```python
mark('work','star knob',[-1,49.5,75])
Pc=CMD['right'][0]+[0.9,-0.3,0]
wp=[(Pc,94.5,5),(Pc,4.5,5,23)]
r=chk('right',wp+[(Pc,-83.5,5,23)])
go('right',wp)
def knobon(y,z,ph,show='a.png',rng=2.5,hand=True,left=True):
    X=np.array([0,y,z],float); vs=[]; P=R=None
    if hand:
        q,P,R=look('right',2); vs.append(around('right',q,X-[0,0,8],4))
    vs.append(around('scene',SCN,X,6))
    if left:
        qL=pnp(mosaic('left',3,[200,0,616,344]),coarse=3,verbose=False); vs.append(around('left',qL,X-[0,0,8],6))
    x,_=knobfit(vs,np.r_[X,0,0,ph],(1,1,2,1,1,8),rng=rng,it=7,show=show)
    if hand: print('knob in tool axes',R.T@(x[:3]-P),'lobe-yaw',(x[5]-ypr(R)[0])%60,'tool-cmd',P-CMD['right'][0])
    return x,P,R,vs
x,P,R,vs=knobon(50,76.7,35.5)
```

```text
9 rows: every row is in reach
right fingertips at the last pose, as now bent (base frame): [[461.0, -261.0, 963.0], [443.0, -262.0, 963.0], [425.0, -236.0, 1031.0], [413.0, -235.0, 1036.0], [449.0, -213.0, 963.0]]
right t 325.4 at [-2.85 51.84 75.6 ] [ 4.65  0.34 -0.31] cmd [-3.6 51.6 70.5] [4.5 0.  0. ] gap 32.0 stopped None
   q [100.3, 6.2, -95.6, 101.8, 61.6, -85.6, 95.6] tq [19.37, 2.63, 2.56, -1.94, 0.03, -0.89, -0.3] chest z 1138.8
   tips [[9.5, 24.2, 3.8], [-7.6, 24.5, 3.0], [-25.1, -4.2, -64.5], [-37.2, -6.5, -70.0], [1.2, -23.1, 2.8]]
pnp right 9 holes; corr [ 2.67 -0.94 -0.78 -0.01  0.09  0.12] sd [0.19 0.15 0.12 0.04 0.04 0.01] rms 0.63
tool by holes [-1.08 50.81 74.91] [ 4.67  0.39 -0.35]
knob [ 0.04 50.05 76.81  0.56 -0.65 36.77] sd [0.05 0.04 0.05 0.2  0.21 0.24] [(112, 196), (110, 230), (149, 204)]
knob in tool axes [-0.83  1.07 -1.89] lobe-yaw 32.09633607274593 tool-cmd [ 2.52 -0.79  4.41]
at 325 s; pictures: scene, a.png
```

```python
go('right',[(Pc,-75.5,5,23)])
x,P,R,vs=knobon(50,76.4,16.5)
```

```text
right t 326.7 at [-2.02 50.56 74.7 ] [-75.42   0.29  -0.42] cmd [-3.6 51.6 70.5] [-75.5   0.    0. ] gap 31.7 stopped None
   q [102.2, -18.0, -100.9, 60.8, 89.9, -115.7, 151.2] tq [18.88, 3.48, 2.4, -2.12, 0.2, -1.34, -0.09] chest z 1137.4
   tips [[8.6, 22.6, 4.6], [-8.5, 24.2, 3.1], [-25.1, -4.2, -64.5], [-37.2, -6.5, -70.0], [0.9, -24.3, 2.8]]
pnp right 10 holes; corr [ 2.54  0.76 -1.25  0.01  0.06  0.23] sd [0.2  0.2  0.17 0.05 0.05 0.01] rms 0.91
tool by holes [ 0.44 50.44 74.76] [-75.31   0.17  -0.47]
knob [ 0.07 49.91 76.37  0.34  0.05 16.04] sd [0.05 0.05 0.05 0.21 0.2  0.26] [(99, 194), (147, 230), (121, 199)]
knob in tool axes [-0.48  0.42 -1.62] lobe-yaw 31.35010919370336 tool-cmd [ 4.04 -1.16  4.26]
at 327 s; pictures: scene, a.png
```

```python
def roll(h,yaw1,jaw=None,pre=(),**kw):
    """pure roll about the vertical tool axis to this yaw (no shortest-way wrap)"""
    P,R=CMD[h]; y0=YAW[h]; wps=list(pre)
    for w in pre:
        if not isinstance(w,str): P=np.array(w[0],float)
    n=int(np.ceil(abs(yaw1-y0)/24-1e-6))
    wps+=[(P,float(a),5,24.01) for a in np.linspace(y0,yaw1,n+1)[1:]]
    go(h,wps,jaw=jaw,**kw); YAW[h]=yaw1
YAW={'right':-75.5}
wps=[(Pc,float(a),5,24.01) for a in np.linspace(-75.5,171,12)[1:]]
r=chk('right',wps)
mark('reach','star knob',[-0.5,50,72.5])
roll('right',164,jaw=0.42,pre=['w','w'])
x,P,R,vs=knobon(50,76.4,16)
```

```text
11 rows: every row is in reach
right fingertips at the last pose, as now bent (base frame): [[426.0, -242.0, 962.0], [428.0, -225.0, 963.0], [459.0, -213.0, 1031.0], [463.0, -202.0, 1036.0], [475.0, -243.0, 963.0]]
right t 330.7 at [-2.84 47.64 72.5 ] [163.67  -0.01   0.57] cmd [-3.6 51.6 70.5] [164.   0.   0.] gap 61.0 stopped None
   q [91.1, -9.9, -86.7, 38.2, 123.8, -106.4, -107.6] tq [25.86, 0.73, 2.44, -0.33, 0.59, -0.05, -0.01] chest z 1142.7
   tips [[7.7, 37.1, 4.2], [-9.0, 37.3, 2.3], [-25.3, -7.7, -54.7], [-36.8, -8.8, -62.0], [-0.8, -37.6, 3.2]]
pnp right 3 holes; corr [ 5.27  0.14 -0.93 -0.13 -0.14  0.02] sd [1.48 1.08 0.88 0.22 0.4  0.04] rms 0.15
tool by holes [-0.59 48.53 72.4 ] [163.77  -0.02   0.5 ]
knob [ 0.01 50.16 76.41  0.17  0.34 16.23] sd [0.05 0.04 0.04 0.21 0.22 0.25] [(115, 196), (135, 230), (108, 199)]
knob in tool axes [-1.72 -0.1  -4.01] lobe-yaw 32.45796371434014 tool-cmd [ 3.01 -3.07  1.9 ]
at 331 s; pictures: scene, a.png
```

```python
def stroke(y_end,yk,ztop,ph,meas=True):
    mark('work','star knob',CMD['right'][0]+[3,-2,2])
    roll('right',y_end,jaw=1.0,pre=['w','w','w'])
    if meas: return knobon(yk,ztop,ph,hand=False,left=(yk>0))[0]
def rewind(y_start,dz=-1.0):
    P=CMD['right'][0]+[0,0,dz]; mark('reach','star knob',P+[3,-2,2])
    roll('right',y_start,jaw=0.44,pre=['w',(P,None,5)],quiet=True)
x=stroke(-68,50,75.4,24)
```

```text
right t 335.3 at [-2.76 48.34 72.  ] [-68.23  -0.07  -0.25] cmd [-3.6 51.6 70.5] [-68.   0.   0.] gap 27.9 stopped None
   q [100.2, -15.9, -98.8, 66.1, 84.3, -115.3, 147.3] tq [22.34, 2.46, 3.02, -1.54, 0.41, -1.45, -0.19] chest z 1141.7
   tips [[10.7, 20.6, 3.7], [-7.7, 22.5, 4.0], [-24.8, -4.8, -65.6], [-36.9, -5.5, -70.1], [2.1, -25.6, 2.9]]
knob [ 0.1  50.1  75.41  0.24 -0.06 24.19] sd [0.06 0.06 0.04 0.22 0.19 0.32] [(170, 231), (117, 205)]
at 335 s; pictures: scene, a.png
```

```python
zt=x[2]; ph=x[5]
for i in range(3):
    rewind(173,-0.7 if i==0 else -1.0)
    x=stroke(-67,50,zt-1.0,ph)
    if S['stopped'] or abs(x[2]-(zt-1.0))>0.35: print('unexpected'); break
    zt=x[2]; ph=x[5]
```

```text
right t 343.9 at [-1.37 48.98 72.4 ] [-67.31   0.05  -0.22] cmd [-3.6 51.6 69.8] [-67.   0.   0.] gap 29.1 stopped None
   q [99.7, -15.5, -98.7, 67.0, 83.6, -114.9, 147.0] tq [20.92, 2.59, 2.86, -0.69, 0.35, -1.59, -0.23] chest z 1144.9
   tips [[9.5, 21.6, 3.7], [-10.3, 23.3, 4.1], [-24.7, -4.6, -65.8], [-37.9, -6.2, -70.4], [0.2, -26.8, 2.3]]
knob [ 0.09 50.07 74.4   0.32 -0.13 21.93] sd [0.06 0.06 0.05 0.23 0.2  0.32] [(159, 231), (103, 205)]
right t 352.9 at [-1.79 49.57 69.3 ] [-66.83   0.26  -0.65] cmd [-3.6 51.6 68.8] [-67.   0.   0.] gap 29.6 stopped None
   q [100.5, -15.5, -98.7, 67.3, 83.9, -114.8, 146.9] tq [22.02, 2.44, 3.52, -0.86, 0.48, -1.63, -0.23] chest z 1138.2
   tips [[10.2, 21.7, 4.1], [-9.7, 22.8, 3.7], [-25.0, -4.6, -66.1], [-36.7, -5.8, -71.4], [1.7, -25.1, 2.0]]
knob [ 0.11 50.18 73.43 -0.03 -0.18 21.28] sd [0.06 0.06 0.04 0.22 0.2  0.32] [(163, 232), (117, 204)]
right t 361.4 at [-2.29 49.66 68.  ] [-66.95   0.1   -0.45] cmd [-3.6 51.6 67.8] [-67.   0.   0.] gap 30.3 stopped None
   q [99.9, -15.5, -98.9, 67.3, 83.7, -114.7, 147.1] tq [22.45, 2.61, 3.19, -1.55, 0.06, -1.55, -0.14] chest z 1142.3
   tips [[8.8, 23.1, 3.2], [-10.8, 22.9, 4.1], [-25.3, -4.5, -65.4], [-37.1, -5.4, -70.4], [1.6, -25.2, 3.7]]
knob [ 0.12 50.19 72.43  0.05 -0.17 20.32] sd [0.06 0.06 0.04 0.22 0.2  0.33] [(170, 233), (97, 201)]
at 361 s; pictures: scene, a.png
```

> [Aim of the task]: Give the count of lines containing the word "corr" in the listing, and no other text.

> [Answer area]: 3